例えば、岩手県(10.3%)では、年少人口割合の低さが将来の消費市場の縮小や労働力不足による経済活動の停滞をもたらす可能性があります。一方、熊本県(12.8%)では、相対的に将来の担い手が多いため、地域経済の持続的な発展という点では有利な状況にあります。

統計データの基本情報と分析

統計的特徴の分析

2023年度の都道府県別年少人口割合データを統計的に分析すると、以下のような特徴が見られます:

  1. 平均値と中央値の比較:平均値は約11.6%、中央値は約11.4%とほぼ同じ値を示しています。これは、沖縄県を除けば、データの分布がほぼ対称的であることを示しています。

  2. 分布の歪み:沖縄県(16.1%)が他の都道府県と比べて特に高い値を示していますが、それを除けば、データの分布は比較的対称的です。2位の滋賀県(13.0%)との差も3.1ポイントと大きく、沖縄県の突出ぶりが際立っています。

  3. 外れ値の特定:沖縄県(16.1%)は、2位の滋賀県(13.0%)と比べても3.1ポイントも高く、統計的に見ると上側の外れ値と考えられます。一方、下位の秋田県(9.1%)も他県と比べてやや低い値を示しており、下側の外れ値と見なせる可能性があります。

  4. 四分位範囲による分布の特徴:第1四分位数(Q1)は約10.8%、第3四分位数(Q3)は約12.0%で、四分位範囲(IQR)は約1.2ポイントです。これは、中央の50%の都道府県の年少人口割合が10.8%から12.0%の間に収まっていることを示しています。

  5. 標準偏差によるばらつき:標準偏差は約1.2ポイントで、多くの都道府県が平均値から±1.2ポイントの範囲内に分布していることを示しています。
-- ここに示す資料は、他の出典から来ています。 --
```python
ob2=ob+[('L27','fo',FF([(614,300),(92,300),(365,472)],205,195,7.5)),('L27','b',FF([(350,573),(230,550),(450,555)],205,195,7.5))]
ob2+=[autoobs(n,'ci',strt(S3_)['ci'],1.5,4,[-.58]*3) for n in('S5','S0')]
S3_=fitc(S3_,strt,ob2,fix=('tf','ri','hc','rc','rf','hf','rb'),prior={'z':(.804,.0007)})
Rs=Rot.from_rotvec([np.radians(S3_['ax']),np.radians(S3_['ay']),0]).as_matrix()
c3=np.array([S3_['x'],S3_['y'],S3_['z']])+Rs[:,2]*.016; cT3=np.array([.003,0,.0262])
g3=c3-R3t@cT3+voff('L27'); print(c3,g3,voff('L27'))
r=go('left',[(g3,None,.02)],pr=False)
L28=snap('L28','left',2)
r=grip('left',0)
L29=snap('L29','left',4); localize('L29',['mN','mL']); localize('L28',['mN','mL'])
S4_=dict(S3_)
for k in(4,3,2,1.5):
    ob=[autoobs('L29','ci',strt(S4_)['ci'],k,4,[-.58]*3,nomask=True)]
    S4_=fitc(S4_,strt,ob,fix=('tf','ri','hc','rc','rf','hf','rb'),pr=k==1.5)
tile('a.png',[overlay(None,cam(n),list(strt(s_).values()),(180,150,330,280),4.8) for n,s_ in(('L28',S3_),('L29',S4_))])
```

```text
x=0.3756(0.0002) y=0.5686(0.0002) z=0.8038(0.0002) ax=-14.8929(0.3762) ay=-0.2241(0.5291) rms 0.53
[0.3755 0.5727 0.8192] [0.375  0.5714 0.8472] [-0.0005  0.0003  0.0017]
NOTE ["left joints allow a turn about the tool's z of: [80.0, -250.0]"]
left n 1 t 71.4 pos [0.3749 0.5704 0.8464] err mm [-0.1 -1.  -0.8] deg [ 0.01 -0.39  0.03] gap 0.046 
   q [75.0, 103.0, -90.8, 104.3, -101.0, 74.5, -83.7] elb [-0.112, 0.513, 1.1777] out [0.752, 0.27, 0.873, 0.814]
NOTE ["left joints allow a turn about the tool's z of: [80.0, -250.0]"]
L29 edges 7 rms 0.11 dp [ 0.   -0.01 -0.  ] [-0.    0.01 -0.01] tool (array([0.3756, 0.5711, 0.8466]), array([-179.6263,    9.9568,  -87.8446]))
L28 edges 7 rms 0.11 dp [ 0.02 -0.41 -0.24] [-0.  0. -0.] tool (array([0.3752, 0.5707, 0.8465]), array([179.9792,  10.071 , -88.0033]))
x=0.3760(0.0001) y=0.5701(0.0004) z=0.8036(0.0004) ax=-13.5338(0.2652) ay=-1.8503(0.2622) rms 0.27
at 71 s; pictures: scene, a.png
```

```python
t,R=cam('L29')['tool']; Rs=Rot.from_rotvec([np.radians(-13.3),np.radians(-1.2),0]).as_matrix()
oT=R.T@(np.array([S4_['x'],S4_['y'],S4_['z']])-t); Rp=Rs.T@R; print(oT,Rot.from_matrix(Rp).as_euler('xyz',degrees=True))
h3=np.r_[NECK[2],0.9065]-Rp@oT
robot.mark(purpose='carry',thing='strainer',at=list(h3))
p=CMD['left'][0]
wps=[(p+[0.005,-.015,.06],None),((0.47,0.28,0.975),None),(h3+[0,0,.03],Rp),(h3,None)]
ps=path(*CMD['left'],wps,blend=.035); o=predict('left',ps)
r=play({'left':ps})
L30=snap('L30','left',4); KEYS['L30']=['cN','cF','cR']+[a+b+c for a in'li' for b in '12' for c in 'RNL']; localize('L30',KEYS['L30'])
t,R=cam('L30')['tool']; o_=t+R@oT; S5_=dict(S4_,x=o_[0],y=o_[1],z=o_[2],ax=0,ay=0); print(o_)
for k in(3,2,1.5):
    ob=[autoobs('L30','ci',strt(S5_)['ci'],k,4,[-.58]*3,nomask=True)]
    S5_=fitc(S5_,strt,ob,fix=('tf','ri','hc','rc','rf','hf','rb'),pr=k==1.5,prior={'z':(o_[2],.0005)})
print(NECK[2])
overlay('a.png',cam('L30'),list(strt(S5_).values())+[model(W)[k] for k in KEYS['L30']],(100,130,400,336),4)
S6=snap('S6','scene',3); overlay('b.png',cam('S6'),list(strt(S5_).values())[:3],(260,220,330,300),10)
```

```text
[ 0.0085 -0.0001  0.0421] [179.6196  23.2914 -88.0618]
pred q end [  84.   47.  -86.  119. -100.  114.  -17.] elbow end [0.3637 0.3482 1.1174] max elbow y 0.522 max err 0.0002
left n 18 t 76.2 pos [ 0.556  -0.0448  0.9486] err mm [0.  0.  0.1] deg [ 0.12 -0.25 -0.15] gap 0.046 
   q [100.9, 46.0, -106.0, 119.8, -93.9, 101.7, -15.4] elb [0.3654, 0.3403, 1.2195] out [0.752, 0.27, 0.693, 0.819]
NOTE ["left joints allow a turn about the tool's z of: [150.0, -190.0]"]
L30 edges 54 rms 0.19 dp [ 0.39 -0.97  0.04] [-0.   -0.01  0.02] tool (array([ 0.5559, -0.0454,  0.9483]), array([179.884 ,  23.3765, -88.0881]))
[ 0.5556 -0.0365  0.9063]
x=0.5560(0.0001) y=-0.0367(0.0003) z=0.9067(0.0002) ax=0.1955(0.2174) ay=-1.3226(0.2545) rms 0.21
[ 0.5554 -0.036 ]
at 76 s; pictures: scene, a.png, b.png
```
変動係数(標準偏差÷平均値)は約10.3%となり、相対的なばらつきは小さいと言えます。ただし、最高値と最低値の差は7.0ポイント(16.1%−9.1%)に達し、地域間の格差が存在することを示しています。

まとめ

2023年度の都道府県別年少人口割合ランキングでは、沖縄県が16.1%で1位、秋田県が9.1%で47位となりました。上位には九州地方の県が多く、下位には東北地方の県が多く見られました。意外にも中国地方の県々が健闘しており、滋賀県が近畿地方で突出した値を示しています。

年少人口割合の地域差は、出生率の違い、若年層の移動パターン、地域の産業構造、子育て環境の充実度など様々な要因によって生じており、この差は地域の持続可能性、教育環境、社会保障制度、地域経済など多方面に影響を与えています。

統計分析からは、沖縄県が突出して高い値を示す一方、多くの都道府県は比較的狭い範囲に分布していることがわかります。しかし、最高値と最低値の差は7.0ポイントに達し、地域間の格差が存在することが確認できます。

少子化が進む日本において、年少人口割合の維持・向上は全国共通の課題ですが、その対応策は地域の特性に応じて異なるアプローチが必要です。出生率の向上策、子育て支援の充実、若い世代の定住促進など、地域の実情に合わせた取り組みが求められています。